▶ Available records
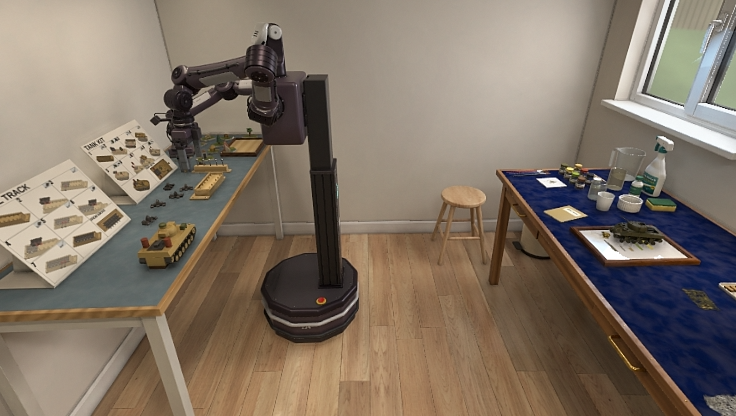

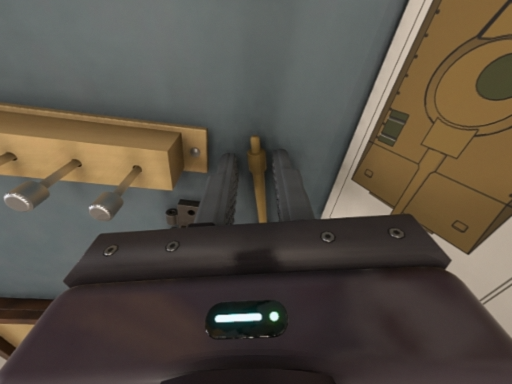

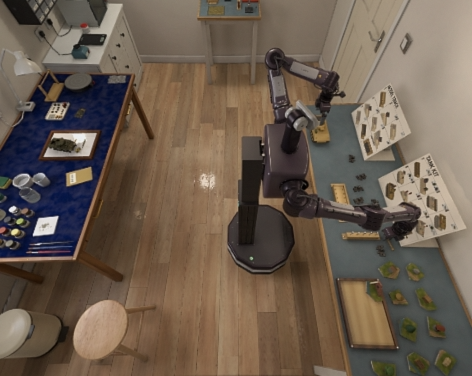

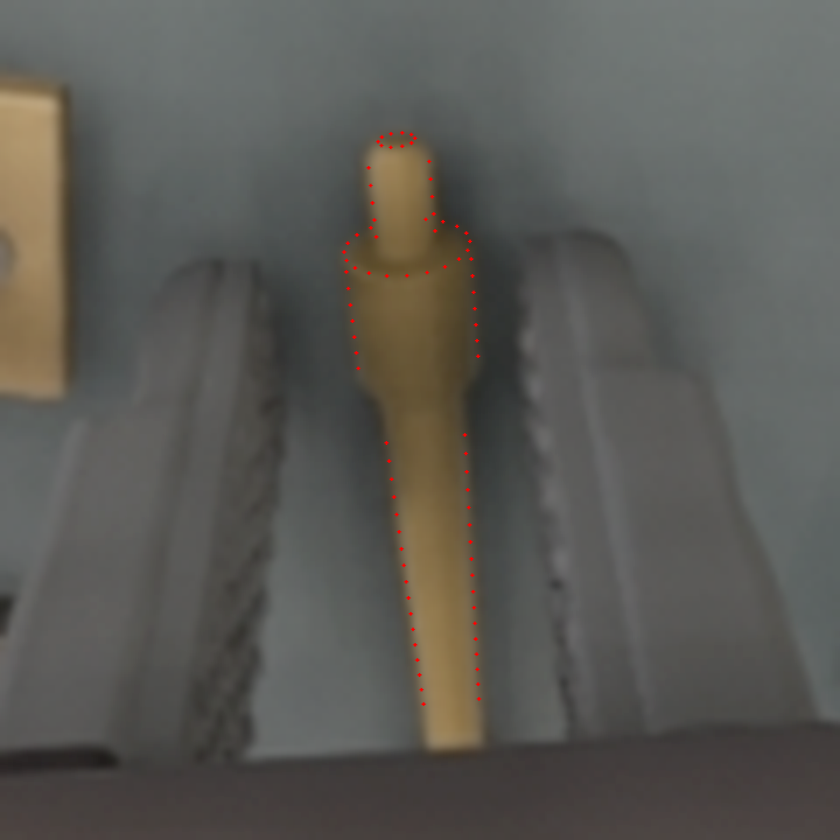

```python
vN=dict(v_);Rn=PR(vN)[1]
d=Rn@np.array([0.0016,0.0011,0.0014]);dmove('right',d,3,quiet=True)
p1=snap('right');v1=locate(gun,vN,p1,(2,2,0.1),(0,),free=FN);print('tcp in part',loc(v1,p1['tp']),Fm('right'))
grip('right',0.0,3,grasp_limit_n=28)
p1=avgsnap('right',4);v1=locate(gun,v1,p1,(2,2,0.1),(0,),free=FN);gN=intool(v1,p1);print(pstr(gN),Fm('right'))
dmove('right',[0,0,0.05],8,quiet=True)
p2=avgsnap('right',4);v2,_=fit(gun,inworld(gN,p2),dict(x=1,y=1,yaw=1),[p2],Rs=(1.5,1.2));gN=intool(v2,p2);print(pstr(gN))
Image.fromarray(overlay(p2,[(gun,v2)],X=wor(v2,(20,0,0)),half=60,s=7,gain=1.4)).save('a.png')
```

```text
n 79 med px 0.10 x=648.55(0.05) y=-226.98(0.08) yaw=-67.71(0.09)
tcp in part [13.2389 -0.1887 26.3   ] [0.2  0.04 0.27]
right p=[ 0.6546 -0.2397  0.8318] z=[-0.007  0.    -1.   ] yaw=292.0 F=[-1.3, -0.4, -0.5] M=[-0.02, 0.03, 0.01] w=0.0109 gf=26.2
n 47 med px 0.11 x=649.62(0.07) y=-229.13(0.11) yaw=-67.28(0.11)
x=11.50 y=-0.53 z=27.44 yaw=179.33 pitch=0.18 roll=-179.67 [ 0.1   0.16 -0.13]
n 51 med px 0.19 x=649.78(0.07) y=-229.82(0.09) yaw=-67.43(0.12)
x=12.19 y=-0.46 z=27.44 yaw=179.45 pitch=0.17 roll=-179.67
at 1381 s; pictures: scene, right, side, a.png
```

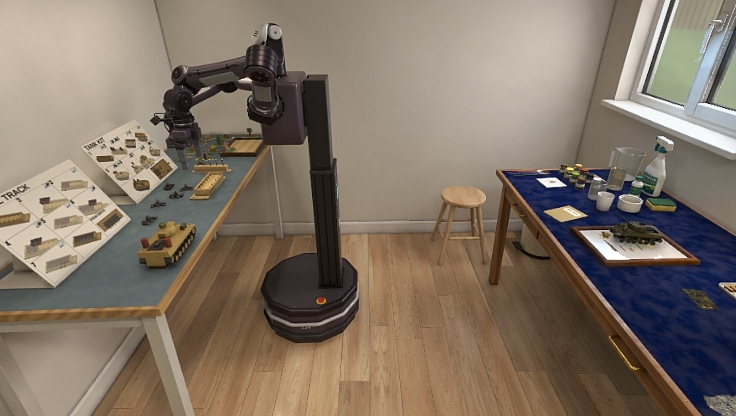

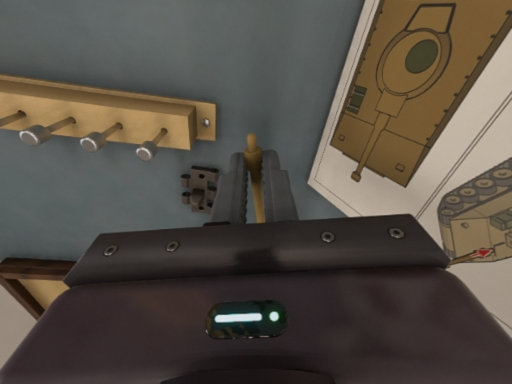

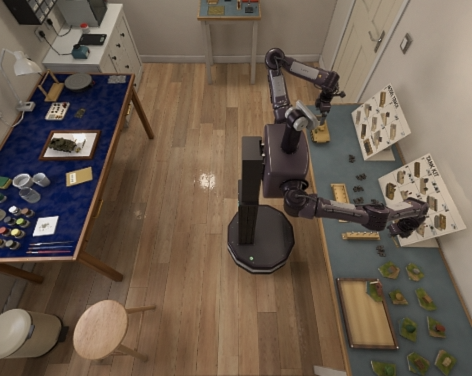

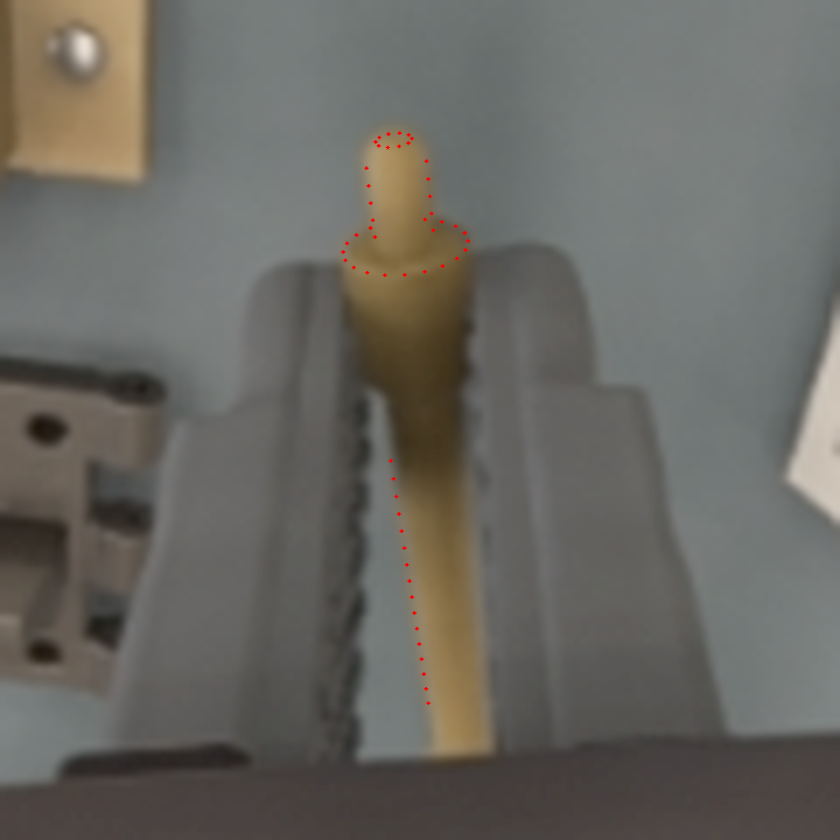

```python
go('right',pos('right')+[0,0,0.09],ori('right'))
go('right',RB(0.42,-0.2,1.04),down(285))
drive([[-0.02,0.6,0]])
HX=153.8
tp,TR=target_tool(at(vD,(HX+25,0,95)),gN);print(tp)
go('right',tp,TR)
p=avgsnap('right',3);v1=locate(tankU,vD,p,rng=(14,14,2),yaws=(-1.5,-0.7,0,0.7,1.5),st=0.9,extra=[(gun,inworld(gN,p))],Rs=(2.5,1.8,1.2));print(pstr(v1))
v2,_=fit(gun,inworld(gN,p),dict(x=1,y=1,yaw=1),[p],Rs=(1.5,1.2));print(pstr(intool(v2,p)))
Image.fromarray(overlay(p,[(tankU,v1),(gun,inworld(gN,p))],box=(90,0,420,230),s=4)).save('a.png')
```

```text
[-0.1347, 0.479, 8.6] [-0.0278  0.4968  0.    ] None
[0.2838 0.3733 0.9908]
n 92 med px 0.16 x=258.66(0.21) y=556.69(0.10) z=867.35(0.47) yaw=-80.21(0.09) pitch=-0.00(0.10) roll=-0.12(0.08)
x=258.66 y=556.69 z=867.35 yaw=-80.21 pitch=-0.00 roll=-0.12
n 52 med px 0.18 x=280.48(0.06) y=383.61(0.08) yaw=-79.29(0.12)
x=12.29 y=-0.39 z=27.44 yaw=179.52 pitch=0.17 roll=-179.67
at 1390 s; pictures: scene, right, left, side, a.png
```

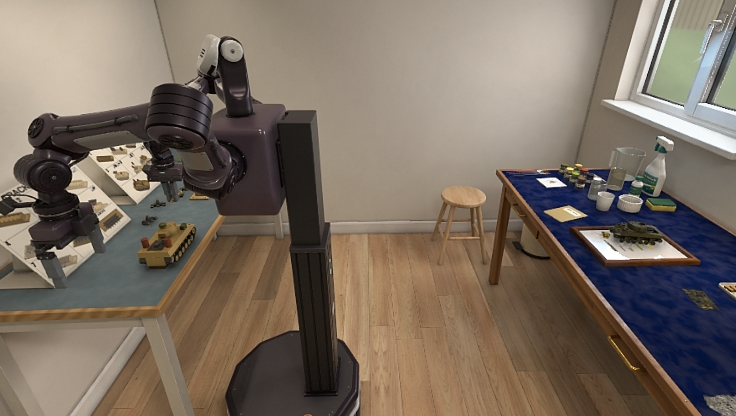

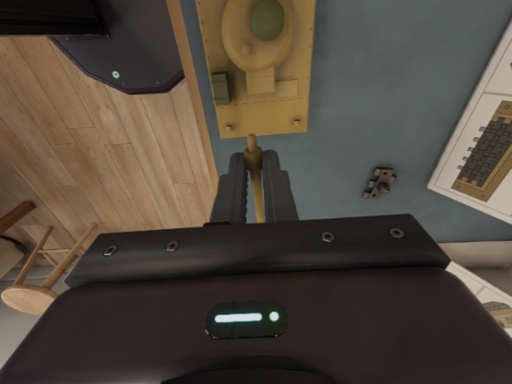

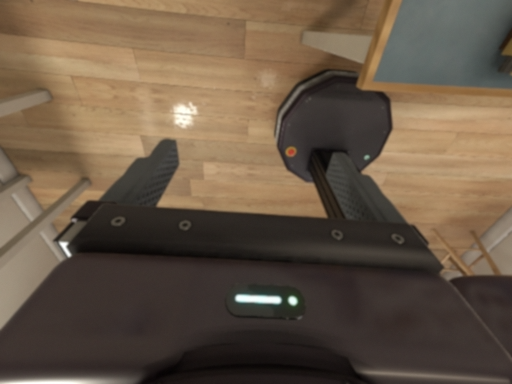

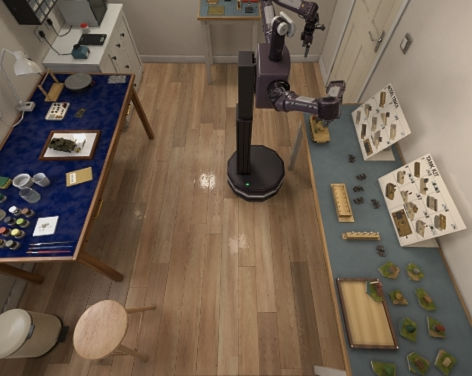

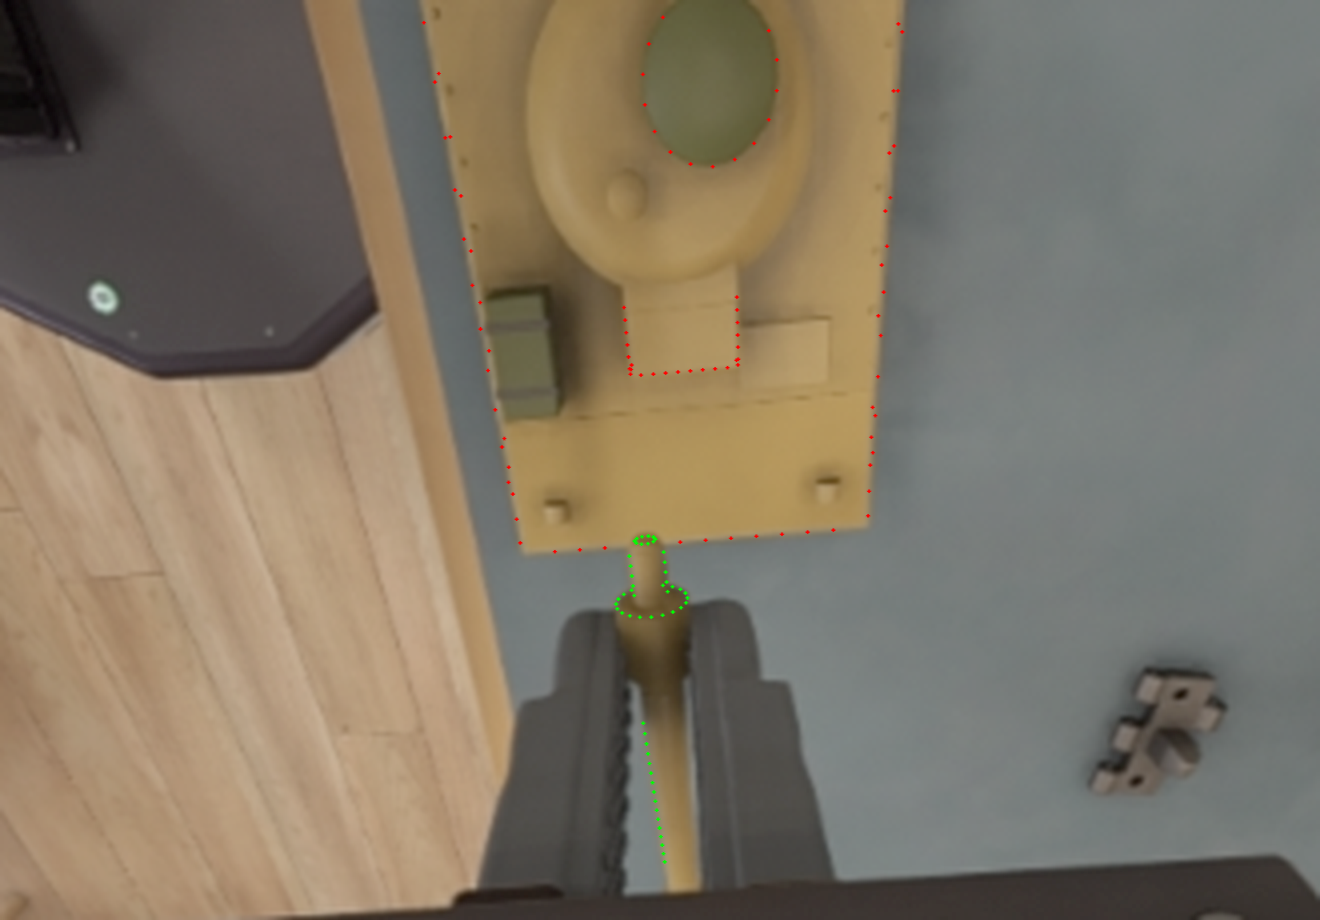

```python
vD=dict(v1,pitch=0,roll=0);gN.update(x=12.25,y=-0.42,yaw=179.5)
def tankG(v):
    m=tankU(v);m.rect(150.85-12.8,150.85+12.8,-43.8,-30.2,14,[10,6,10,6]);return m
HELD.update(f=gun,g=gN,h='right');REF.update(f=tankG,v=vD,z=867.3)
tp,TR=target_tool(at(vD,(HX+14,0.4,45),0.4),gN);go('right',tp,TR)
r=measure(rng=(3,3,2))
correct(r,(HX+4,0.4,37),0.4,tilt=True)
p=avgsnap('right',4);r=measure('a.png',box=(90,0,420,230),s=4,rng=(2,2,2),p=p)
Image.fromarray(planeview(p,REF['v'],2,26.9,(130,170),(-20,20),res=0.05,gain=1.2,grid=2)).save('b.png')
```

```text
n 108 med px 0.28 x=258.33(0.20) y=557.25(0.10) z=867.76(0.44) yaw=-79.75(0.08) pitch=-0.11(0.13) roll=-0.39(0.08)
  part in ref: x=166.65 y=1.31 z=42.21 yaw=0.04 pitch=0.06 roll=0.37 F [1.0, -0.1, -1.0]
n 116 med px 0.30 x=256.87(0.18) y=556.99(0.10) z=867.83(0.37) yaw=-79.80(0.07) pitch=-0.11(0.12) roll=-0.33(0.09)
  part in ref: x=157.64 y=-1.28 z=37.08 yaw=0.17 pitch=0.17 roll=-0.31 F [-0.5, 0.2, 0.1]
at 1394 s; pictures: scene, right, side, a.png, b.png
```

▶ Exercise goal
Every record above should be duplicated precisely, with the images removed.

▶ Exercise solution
```python
vN=dict(v_);Rn=PR(vN)[1]
d=Rn@np.array([0.0016,0.0011,0.0014]);dmove('right',d,3,quiet=True)
p1=snap('right');v1=locate(gun,vN,p1,(2,2,0.1),(0,),free=FN);print('tcp in part',loc(v1,p1['tp']),Fm('right'))
grip('right',0.0,3,grasp_limit_n=28)
p1=avgsnap('right',4);v1=locate(gun,v1,p1,(2,2,0.1),(0,),free=FN);gN=intool(v1,p1);print(pstr(gN),Fm('right'))
dmove('right',[0,0,0.05],8,quiet=True)
p2=avgsnap('right',4);v2,_=fit(gun,inworld(gN,p2),dict(x=1,y=1,yaw=1),[p2],Rs=(1.5,1.2));gN=intool(v2,p2);print(pstr(gN))
Image.fromarray(overlay(p2,[(gun,v2)],X=wor(v2,(20,0,0)),half=60,s=7,gain=1.4)).save('a.png')
```

```text
n 79 med px 0.10 x=648.55(0.05) y=-226.98(0.08) yaw=-67.71(0.09)
tcp in part [13.2389 -0.1887 26.3   ] [0.2  0.04 0.27]
right p=[ 0.6546 -0.2397  0.8318] z=[-0.007  0.    -1.   ] yaw=292.0 F=[-1.3, -0.4, -0.5] M=[-0.02, 0.03, 0.01] w=0.0109 gf=26.2
n 47 med px 0.11 x=649.62(0.07) y=-229.13(0.11) yaw=-67.28(0.11)
x=11.50 y=-0.53 z=27.44 yaw=179.33 pitch=0.18 roll=-179.67 [ 0.1   0.16 -0.13]
n 51 med px 0.19 x=649.78(0.07) y=-229.82(0.09) yaw=-67.43(0.12)
x=12.19 y=-0.46 z=27.44 yaw=179.45 pitch=0.17 roll=-179.67
at 1381 s; pictures: scene, right, side, a.png
```





```python
go('right',pos('right')+[0,0,0.09],ori('right'))
go('right',RB(0.42,-0.2,1.04),down(285))
drive([[-0.02,0.6,0]])
HX=153.8
tp,TR=target_tool(at(vD,(HX+25,0,95)),gN);print(tp)
go('right',tp,TR)
p=avgsnap('right',3);v1=locate(tankU,vD,p,rng=(14,14,2),yaws=(-1.5,-0.7,0,0.7,1.5),st=0.9,extra=[(gun,inworld(gN,p))],Rs=(2.5,1.8,1.2));print(pstr(v1))
v2,_=fit(gun,inworld(gN,p),dict(x=1,y=1,yaw=1),[p],Rs=(1.5,1.2));print(pstr(intool(v2,p)))
Image.fromarray(overlay(p,[(tankU,v1),(gun,inworld(gN,p))],box=(90,0,420,230),s=4)).save('a.png')
```

```text
[-0.1347, 0.479, 8.6] [-0.0278  0.4968  0.    ] None
[0.2838 0.3733 0.9908]
n 92 med px 0.16 x=258.66(0.21) y=556.69(0.10) z=867.35(0.47) yaw=-80.21(0.09) pitch=-0.00(0.10) roll=-0.12(0.08)
x=258.66 y=556.69 z=867.35 yaw=-80.21 pitch=-0.00 roll=-0.12
n 52 med px 0.18 x=280.48(0.06) y=383.61(0.08) yaw=-79.29(0.12)
x=12.29 y=-0.39 z=27.44 yaw=179.52 pitch=0.17 roll=-179.67
at 1390 s; pictures: scene, right, left, side, a.png
```






```python
vD=dict(v1,pitch=0,roll=0);gN.update(x=12.25,y=-0.42,yaw=179.5)
def tankG(v):
    m=tankU(v);m.rect(150.85-12.8,150.85+12.8,-43.8,-30.2,14,[10,6,10,6]);return m
HELD.update(f=gun,g=gN,h='right');REF.update(f=tankG,v=vD,z=867.3)
tp,TR=target_tool(at(vD,(HX+14,0.4,45),0.4),gN);go('right',tp,TR)
r=measure(rng=(3,3,2))
correct(r,(HX+4,0.4,37),0.4,tilt=True)
p=avgsnap('right',4);r=measure('a.png',box=(90,0,420,230),s=4,rng=(2,2,2),p=p)
Image.fromarray(planeview(p,REF['v'],2,26.9,(130,170),(-20,20),res=0.05,gain=1.2,grid=2)).save('b.png')
```

```text
n 108 med px 0.28 x=258.33(0.20) y=557.25(0.10) z=867.76(0.44) yaw=-79.75(0.08) pitch=-0.11(0.13) roll=-0.39(0.08)
  part in ref: x=166.65 y=1.31 z=42.21 yaw=0.04 pitch=0.06 roll=0.37 F [1.0, -0.1, -1.0]
n 116 med px 0.30 x=256.87(0.18) y=556.99(0.10) z=867.83(0.37) yaw=-79.80(0.07) pitch=-0.11(0.12) roll=-0.33(0.09)
  part in ref: x=157.64 y=-1.28 z=37.08 yaw=0.17 pitch=0.17 roll=-0.31 F [-0.5, 0.2, 0.1]
at 1394 s; pictures: scene, right, side, a.png, b.png
```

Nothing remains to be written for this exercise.